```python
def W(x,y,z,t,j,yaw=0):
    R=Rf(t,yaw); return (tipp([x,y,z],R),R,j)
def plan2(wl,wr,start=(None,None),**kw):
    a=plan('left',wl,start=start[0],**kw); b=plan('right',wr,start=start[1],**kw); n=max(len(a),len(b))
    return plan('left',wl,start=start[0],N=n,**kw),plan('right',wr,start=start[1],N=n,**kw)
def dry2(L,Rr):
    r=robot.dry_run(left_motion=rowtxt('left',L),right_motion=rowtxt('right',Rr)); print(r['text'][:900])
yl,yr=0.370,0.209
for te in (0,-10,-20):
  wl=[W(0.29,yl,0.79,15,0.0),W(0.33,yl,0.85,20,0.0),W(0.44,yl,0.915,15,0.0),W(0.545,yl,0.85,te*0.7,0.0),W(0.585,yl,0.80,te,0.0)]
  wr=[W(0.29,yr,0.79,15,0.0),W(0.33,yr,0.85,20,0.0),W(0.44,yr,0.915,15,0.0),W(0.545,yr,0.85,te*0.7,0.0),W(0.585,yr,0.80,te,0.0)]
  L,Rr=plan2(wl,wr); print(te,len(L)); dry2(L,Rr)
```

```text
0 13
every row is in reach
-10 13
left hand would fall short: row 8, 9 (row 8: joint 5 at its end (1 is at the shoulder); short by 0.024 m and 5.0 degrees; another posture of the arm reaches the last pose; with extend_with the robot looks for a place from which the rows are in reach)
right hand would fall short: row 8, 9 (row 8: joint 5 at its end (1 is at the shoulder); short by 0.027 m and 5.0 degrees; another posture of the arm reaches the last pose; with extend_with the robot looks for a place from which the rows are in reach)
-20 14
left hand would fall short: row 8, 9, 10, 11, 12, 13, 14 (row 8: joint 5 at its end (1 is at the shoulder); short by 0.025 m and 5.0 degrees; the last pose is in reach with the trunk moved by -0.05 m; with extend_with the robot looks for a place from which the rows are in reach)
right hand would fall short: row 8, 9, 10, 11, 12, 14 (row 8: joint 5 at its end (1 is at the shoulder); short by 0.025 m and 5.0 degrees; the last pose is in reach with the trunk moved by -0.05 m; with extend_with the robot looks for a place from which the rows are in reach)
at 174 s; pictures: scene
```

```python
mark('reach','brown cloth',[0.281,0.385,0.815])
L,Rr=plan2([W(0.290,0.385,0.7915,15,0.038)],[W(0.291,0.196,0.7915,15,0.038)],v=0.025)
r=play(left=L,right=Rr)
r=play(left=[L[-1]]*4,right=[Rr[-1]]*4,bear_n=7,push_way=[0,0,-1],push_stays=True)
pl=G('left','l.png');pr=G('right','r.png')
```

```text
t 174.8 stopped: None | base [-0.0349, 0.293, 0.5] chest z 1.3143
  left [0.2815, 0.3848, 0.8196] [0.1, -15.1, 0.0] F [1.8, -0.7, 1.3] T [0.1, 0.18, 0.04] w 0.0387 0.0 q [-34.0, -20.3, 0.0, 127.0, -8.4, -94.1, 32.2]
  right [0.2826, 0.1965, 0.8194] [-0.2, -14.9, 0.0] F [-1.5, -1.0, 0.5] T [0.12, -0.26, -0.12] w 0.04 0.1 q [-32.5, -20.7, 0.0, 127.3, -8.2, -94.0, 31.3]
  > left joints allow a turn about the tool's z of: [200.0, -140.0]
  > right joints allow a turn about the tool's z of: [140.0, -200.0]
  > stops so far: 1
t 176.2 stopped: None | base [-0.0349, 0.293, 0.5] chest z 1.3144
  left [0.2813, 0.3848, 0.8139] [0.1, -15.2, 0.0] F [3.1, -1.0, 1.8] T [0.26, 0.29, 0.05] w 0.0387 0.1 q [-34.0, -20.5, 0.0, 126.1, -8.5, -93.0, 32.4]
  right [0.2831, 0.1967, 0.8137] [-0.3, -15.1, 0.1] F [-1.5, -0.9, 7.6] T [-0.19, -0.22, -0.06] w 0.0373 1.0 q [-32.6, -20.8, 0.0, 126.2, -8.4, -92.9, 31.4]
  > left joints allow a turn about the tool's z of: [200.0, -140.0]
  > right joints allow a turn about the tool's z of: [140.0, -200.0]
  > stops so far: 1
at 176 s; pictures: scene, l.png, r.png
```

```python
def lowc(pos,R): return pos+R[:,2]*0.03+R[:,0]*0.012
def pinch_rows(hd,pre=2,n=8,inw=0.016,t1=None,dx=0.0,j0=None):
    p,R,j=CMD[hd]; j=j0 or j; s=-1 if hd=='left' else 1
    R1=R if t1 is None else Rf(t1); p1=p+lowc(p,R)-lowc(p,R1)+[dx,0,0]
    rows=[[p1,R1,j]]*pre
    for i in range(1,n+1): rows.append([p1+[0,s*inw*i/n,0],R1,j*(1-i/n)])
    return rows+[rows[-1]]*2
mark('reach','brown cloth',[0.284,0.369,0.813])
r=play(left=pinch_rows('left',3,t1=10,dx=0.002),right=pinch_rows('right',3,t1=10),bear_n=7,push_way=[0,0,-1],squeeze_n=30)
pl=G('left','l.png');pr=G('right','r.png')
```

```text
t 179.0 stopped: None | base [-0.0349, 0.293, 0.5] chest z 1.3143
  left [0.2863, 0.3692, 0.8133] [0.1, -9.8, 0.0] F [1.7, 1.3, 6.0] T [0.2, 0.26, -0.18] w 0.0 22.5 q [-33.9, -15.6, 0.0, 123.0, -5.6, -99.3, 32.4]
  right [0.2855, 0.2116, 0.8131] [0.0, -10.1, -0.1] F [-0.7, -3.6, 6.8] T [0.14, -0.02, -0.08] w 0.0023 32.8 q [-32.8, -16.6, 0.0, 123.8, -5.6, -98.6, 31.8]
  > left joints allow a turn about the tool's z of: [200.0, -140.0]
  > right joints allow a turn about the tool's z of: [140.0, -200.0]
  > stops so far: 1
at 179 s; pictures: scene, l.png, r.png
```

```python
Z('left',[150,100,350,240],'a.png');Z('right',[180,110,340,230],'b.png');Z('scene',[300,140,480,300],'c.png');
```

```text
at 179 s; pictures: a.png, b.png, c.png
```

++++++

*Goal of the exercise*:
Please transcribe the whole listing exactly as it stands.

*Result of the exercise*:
```python
def W(x,y,z,t,j,yaw=0):
    R=Rf(t,yaw); return (tipp([x,y,z],R),R,j)
def plan2(wl,wr,start=(None,None),**kw):
    a=plan('left',wl,start=start[0],**kw); b=plan('right',wr,start=start[1],**kw); n=max(len(a),len(b))
    return plan('left',wl,start=start[0],N=n,**kw),plan('right',wr,start=start[1],N=n,**kw)
def dry2(L,Rr):
    r=robot.dry_run(left_motion=rowtxt('left',L),right_motion=rowtxt('right',Rr)); print(r['text'][:900])
yl,yr=0.370,0.209
for te in (0,-10,-20):
  wl=[W(0.29,yl,0.79,15,0.0),W(0.33,yl,0.85,20,0.0),W(0.44,yl,0.915,15,0.0),W(0.545,yl,0.85,te*0.7,0.0),W(0.585,yl,0.80,te,0.0)]
  wr=[W(0.29,yr,0.79,15,0.0),W(0.33,yr,0.85,20,0.0),W(0.44,yr,0.915,15,0.0),W(0.545,yr,0.85,te*0.7,0.0),W(0.585,yr,0.80,te,0.0)]
  L,Rr=plan2(wl,wr); print(te,len(L)); dry2(L,Rr)
```

```text
0 13
every row is in reach
-10 13
left hand would fall short: row 8, 9 (row 8: joint 5 at its end (1 is at the shoulder); short by 0.024 m and 5.0 degrees; another posture of the arm reaches the last pose; with extend_with the robot looks for a place from which the rows are in reach)
right hand would fall short: row 8, 9 (row 8: joint 5 at its end (1 is at the shoulder); short by 0.027 m and 5.0 degrees; another posture of the arm reaches the last pose; with extend_with the robot looks for a place from which the rows are in reach)
-20 14
left hand would fall short: row 8, 9, 10, 11, 12, 13, 14 (row 8: joint 5 at its end (1 is at the shoulder); short by 0.025 m and 5.0 degrees; the last pose is in reach with the trunk moved by -0.05 m; with extend_with the robot looks for a place from which the rows are in reach)
right hand would fall short: row 8, 9, 10, 11, 12, 14 (row 8: joint 5 at its end (1 is at the shoulder); short by 0.025 m and 5.0 degrees; the last pose is in reach with the trunk moved by -0.05 m; with extend_with the robot looks for a place from which the rows are in reach)
at 174 s; pictures: scene
```

```python
mark('reach','brown cloth',[0.281,0.385,0.815])
L,Rr=plan2([W(0.290,0.385,0.7915,15,0.038)],[W(0.291,0.196,0.7915,15,0.038)],v=0.025)
r=play(left=L,right=Rr)
r=play(left=[L[-1]]*4,right=[Rr[-1]]*4,bear_n=7,push_way=[0,0,-1],push_stays=True)
pl=G('left','l.png');pr=G('right','r.png')
```

```text
t 174.8 stopped: None | base [-0.0349, 0.293, 0.5] chest z 1.3143
  left [0.2815, 0.3848, 0.8196] [0.1, -15.1, 0.0] F [1.8, -0.7, 1.3] T [0.1, 0.18, 0.04] w 0.0387 0.0 q [-34.0, -20.3, 0.0, 127.0, -8.4, -94.1, 32.2]
  right [0.2826, 0.1965, 0.8194] [-0.2, -14.9, 0.0] F [-1.5, -1.0, 0.5] T [0.12, -0.26, -0.12] w 0.04 0.1 q [-32.5, -20.7, 0.0, 127.3, -8.2, -94.0, 31.3]
  > left joints allow a turn about the tool's z of: [200.0, -140.0]
  > right joints allow a turn about the tool's z of: [140.0, -200.0]
  > stops so far: 1
t 176.2 stopped: None | base [-0.0349, 0.293, 0.5] chest z 1.3144
  left [0.2813, 0.3848, 0.8139] [0.1, -15.2, 0.0] F [3.1, -1.0, 1.8] T [0.26, 0.29, 0.05] w 0.0387 0.1 q [-34.0, -20.5, 0.0, 126.1, -8.5, -93.0, 32.4]
  right [0.2831, 0.1967, 0.8137] [-0.3, -15.1, 0.1] F [-1.5, -0.9, 7.6] T [-0.19, -0.22, -0.06] w 0.0373 1.0 q [-32.6, -20.8, 0.0, 126.2, -8.4, -92.9, 31.4]
  > left joints allow a turn about the tool's z of: [200.0, -140.0]
  > right joints allow a turn about the tool's z of: [140.0, -200.0]
  > stops so far: 1
at 176 s; pictures: scene, l.png, r.png
```

```python
def lowc(pos,R): return pos+R[:,2]*0.03+R[:,0]*0.012
def pinch_rows(hd,pre=2,n=8,inw=0.016,t1=None,dx=0.0,j0=None):
    p,R,j=CMD[hd]; j=j0 or j; s=-1 if hd=='left' else 1
    R1=R if t1 is None else Rf(t1); p1=p+lowc(p,R)-lowc(p,R1)+[dx,0,0]
    rows=[[p1,R1,j]]*pre
    for i in range(1,n+1): rows.append([p1+[0,s*inw*i/n,0],R1,j*(1-i/n)])
    return rows+[rows[-1]]*2
mark('reach','brown cloth',[0.284,0.369,0.813])
r=play(left=pinch_rows('left',3,t1=10,dx=0.002),right=pinch_rows('right',3,t1=10),bear_n=7,push_way=[0,0,-1],squeeze_n=30)
pl=G('left','l.png');pr=G('right','r.png')
```

```text
t 179.0 stopped: None | base [-0.0349, 0.293, 0.5] chest z 1.3143
  left [0.2863, 0.3692, 0.8133] [0.1, -9.8, 0.0] F [1.7, 1.3, 6.0] T [0.2, 0.26, -0.18] w 0.0 22.5 q [-33.9, -15.6, 0.0, 123.0, -5.6, -99.3, 32.4]
  right [0.2855, 0.2116, 0.8131] [0.0, -10.1, -0.1] F [-0.7, -3.6, 6.8] T [0.14, -0.02, -0.08] w 0.0023 32.8 q [-32.8, -16.6, 0.0, 123.8, -5.6, -98.6, 31.8]
  > left joints allow a turn about the tool's z of: [200.0, -140.0]
  > right joints allow a turn about the tool's z of: [140.0, -200.0]
  > stops so far: 1
at 179 s; pictures: scene, l.png, r.png
```

```python
Z('left',[150,100,350,240],'a.png');Z('right',[180,110,340,230],'b.png');Z('scene',[300,140,480,300],'c.png');
```

```text
at 179 s; pictures: a.png, b.png, c.png
```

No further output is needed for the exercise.